I forgave you for all of that.
But there are some things I will never, ever forgive you for. I will never forgive you for how much heartache you put me through. I will never forgive you for making me feel like I repulsed you and like I embarrassed you to the point where you never even wanted to touch me or even acknowledge that you were dating me. I will never forgive you for only making me feel good enough when I did your math homework for you or came to see you at 1am to write a paper for you that you had due. I will never forgive you for how you made me cry night after night wondering why I was never good enough for someone like you. And I sure as hell will never forgive you for being the biggest hypocrite I know and trying to trap me in a relationship with you by threatening to take your life- just so you had the upper hand.
I will admit, it literally crushed my heart into a thousand pieces to end things with you. I saw you as literally a dream come true, just with a temper problem. But I handled that before, so I didn’t see the problem in doing so again. But you scared me. I didn’t know what you were going to do to yourself and I definitely didn’t know what you were going to do to me. You threatened to show up at my college. You threatened so much to me, and I was scared of you keeping your word for once.

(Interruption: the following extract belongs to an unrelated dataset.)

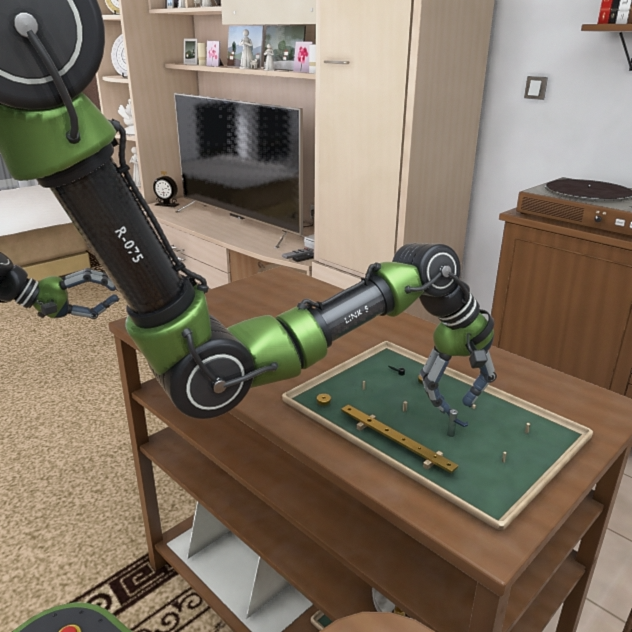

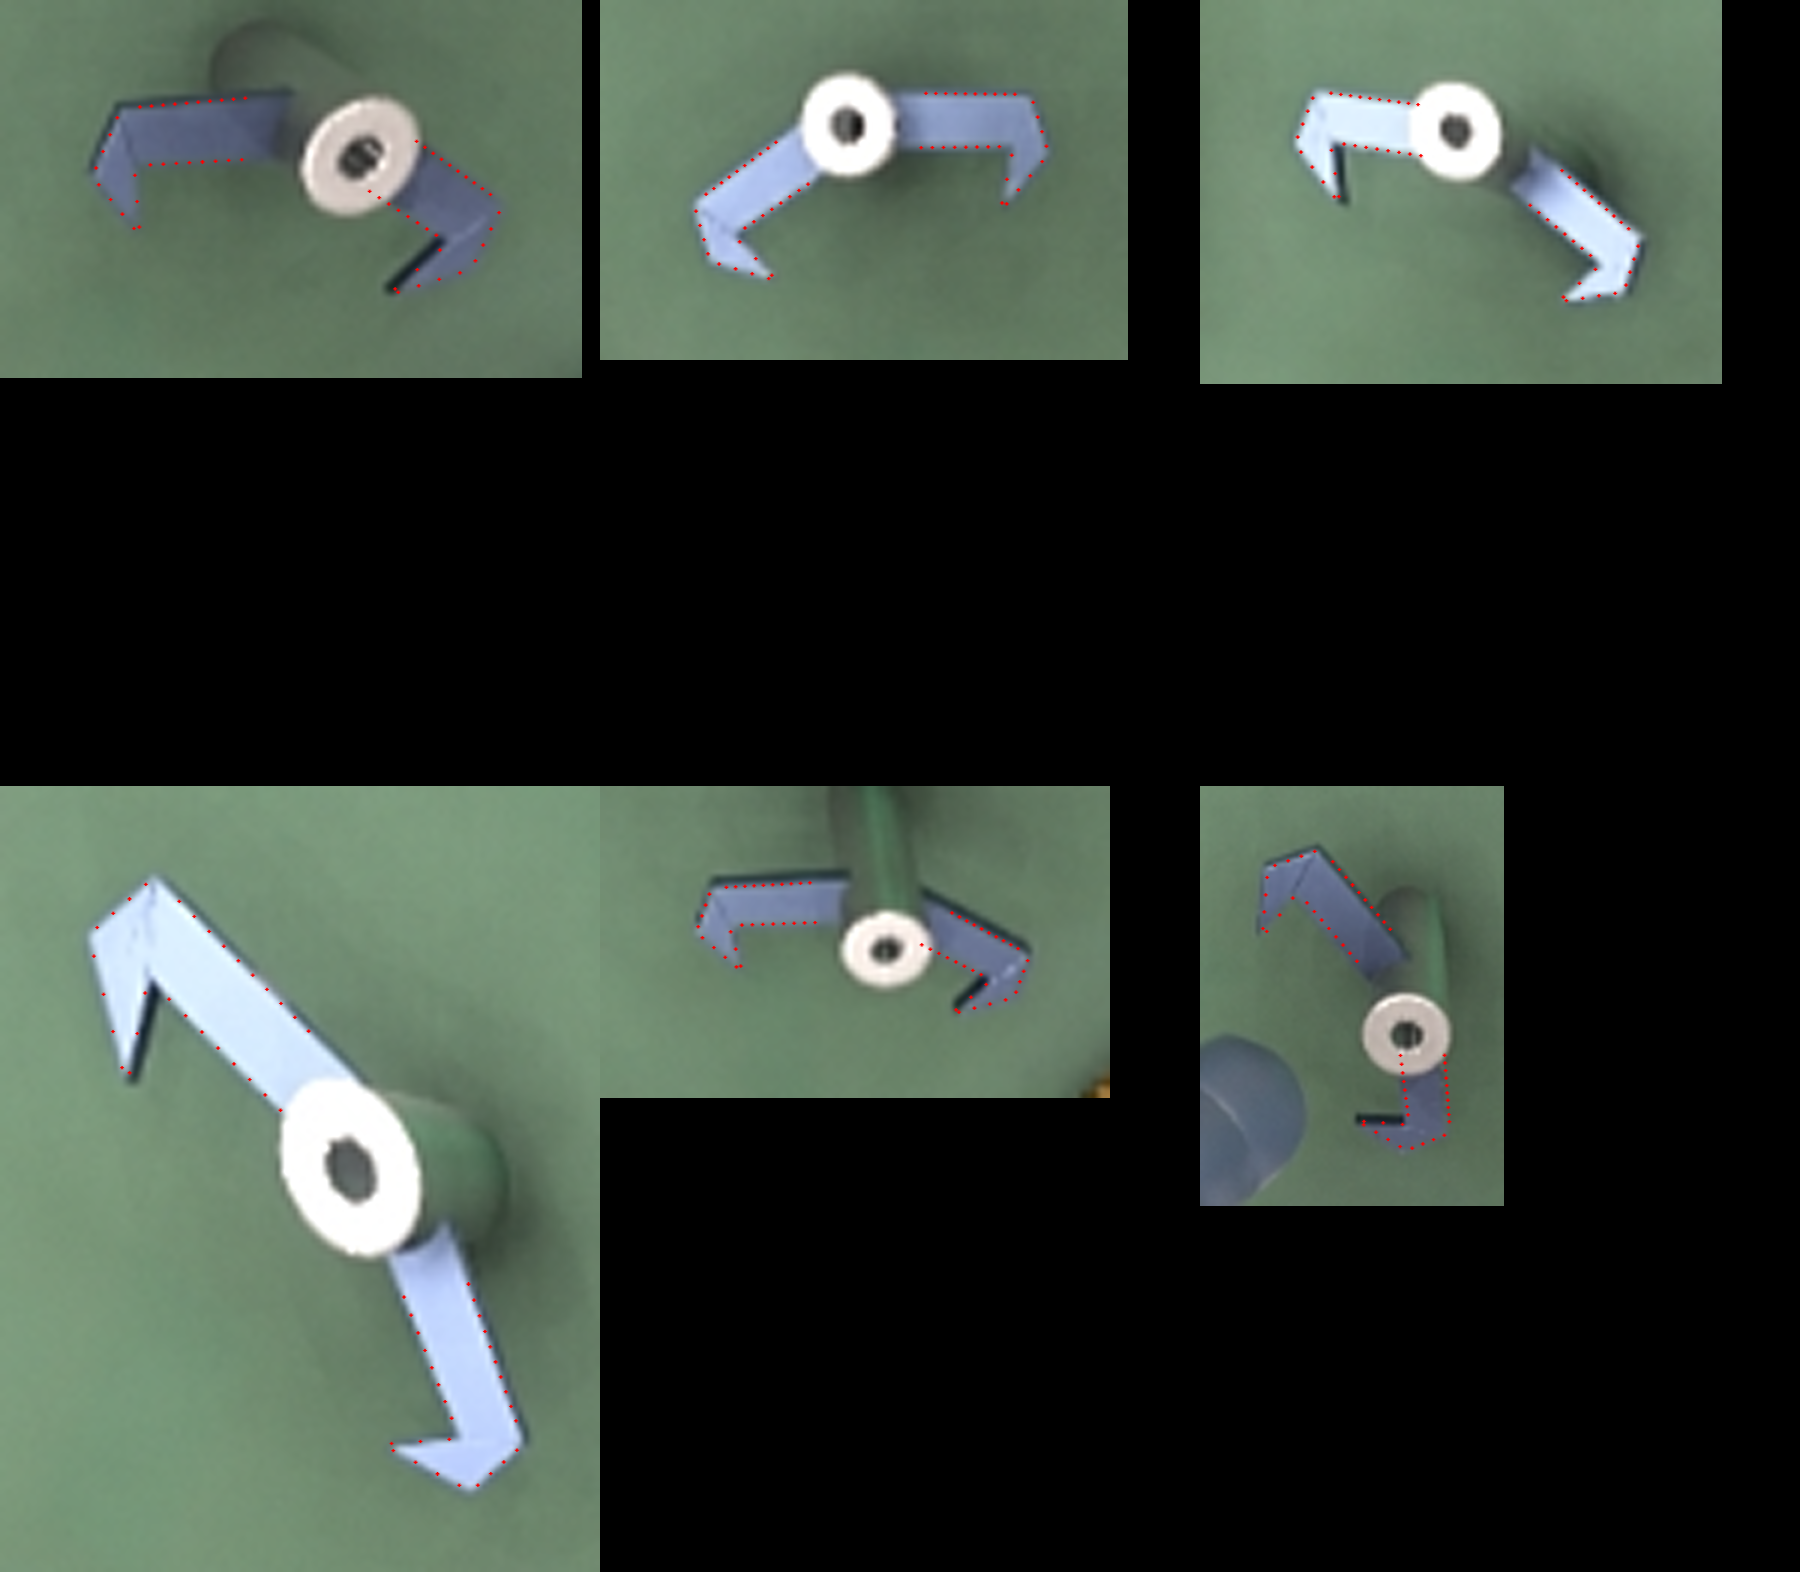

It’s been 33 days. I got out of your grasps and stood on my own two wobbly feet and said that I had enough. You pretended that you cared for a while, but of course it was just an act. The talking to other girls never stopped, as I imagined it wouldn’t. And yet, it’s been 33 days and I just want to know why.

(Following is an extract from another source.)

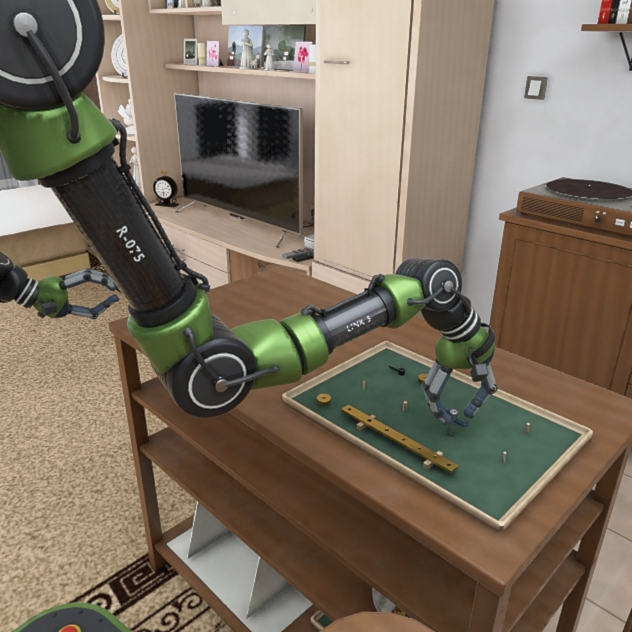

Why was I never good enough for you? Why was what I did for you not enough?
Even though you fucked me up more than you can imagine, I still blame myself. I still feel too damaged to be good enough for anybody. I still feel like I’m unlovable. I wish to God that you were different. I wish to God that you were actually that guy who grabbed my hand in the car and drive together in silence and grabbed me by the face and told me how much you loved me before you kissed me goodbye and I left you for the week. Those are the moments that still sting.
I don’t know why I still care. I don’t know why any part of my being still misses you. But I guess that’s just who I am. And however fucked up our “secretive” relationship was, I don’t hate you. I don’t think I could hate you. However, I do wish you luck in finding some girl who can put up with half of the shit that I dealt with for the past six months.
I’m hoping one day I won’t think about you. Maybe if I could go back and erase the past six months of my life, I would. I’m hoping that one day I can realize that I deserve better than you.
Most of all, I’m hoping one day and I can wake up and get out of bed and be in love with the girl who I was when I was with you and realize that there’s someone out there who can love me too.